The Prof

The room’s warmth doped me like I’d burned a strong reefer—Panama Red or Acapulco Gold—and the drone of his words floated over me, damned near put me in a trance. Sentences strung out like a long trail of smoke: John Stuart Mill and the never-ending battle between the liberal and the conservative. I wondered if I studied Plato and Zeno and all those old guys, would they wrangle over the same concepts, traditional versus something more avant-garde?

The professor was a CPA and an attorney and he’d written tax policy for Congress. The big congress back in DC, and now he was teaching Philosophy of Law at the university. What a come-down, or hell, maybe it was a come-up from working beneath the heel of politicians. I wouldn’t know, and as I drowsed, I’m sure I’d thought, and who cares?

I needed a class like Philosophy of Law to graduate with my BS in Accounting. Or some course like ethics or one of those esoteric subjects that, once you got on the job, may or may not mean anything since the real business of business is to make money.

Our texts for the class were little pamphlets printed on cheap paper with the pages stapled at the spine and the authors—besides John Stuart Mill, who is the only name I can recall—were mostly a bunch of sirs and lords of the conservative bent in England during the mid-19th Century. Boring prose that bored into no place in my brain. I tried to stay awake and compiled copious notes in my chicken-scratch cursive in my lined paper notebooks. I doodled on the pages where I tried to sketch—like stick women and men—the people in my class, a bunch of pre-law, philosophy, or business majors.

At test time, I’d go to the bookstore and buy the little “blue books”, cheap paper with flimsy white pages between pale blue covers where I’d regurgitate all the notes I’d written down in the class—if I could remember them—if I could recall my scribbled notes.

I’d learned that about the learning process. A lot of my profs—the ones who taught stuff like philosophy, political science, and basic economics—preened themselves in their imaginations, or so I imagined, when you regurgitated onto the flimsy blue books required for exams the exact words they’d pontificated.

But the CPA lawyer’s drones were hard to capture. The paragraphs crooned and you swooned and you dozed, your eyelids like doors slipping shut and your attention like a hazy dream.

Ken Rodgers Photo courtesy of Betty Rodgers

And then one morning in the late days of the semester he jumped up and smacked his big flat hand on the top of his desk and screamed, “And what the fuck I mean is!” The heads of my classmates jerked and a chorus of “Huh?” rose from their mouths.
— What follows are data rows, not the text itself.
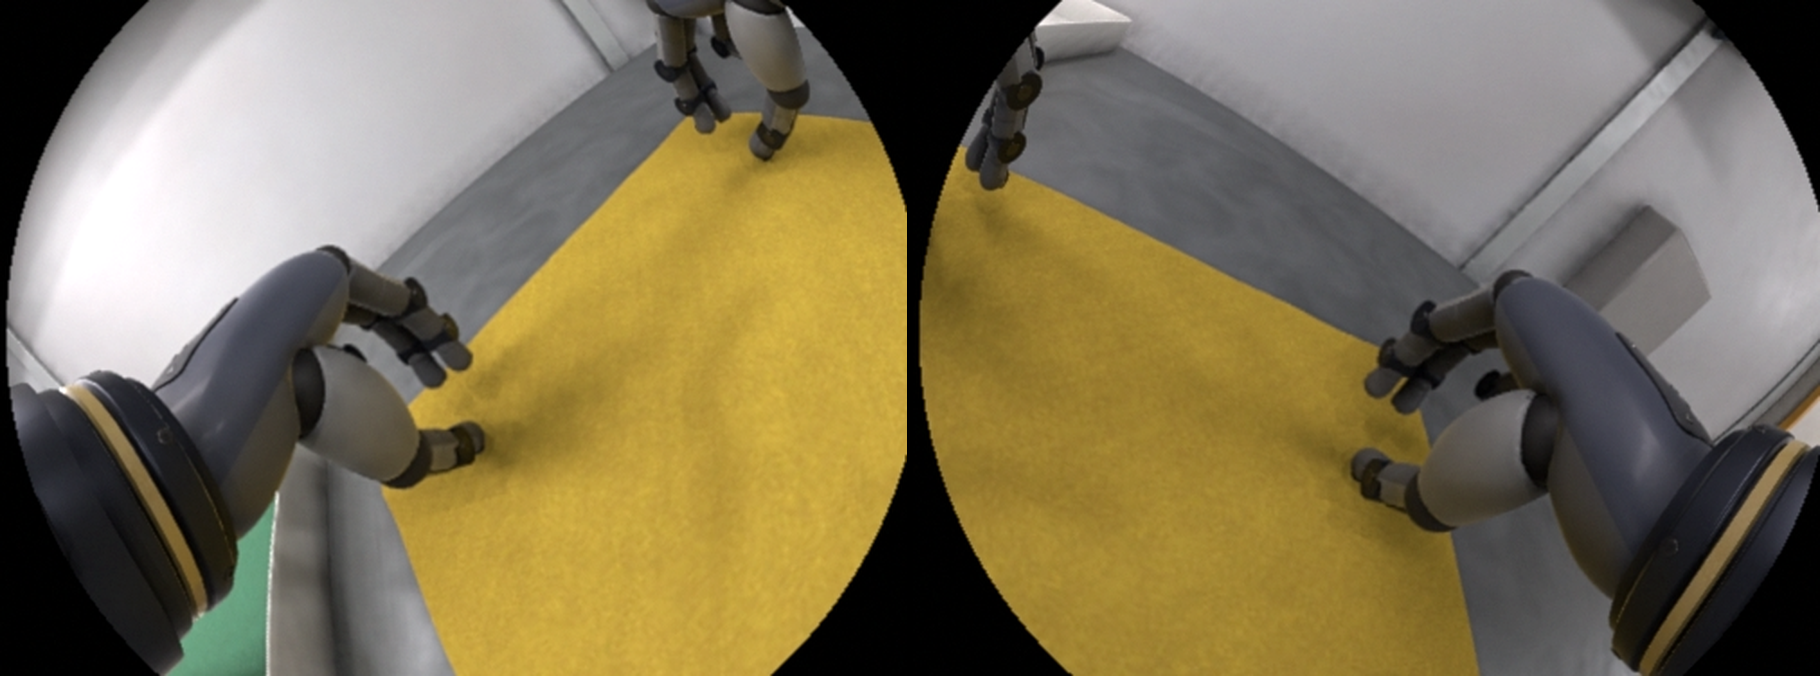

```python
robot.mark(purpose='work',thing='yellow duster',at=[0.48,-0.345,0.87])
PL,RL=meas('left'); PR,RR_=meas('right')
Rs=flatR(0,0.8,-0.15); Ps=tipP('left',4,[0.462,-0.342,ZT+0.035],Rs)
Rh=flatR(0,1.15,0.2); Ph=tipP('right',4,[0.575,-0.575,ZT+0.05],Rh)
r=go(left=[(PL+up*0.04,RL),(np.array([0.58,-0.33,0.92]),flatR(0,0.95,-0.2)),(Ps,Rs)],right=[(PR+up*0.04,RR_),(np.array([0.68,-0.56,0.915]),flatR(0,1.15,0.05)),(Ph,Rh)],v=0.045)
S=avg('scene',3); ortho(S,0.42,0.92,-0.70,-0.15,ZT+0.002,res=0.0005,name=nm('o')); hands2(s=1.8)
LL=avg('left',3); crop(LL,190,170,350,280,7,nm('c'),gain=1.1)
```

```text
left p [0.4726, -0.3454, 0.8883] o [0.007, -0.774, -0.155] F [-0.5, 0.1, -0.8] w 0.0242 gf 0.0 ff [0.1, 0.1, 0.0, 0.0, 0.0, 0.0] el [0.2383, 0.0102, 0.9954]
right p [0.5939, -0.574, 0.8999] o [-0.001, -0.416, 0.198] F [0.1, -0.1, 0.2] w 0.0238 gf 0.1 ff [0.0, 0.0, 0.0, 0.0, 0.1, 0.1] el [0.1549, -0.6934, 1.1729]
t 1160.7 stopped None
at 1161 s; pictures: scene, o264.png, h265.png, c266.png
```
Suddenly alert, I figured he’d changed character to ensure we understood what Mill meant and what Mill’s adversaries meant, and how it all played out in law and the constitution of the United States.

Standing with a contorted face, his shoulders thrown back, the prof reminded me of a mean drill instructor I might have had at Marine Corps Recruit Depot in 1966. He was, for that moment, monstrous.

Something about his eruption, and about him, the professor, resonated with me.

I mean, how often did one hear that word “fuck” blast out of the mouth of a stuff-shirted CPA lawyer college professor in the 1970s, and one so dull he could cause you to dream while sitting at a desk?

Later that day, I laughed. And I laughed that afternoon as I headed back home, the forty-five miles to my house. And I still laugh.


Except for John Stuart Mill, I have forgotten the names of all those other lawyers and philosophers that came up in that class, but I haven’t forgotten that “And what the fuck I mean is!”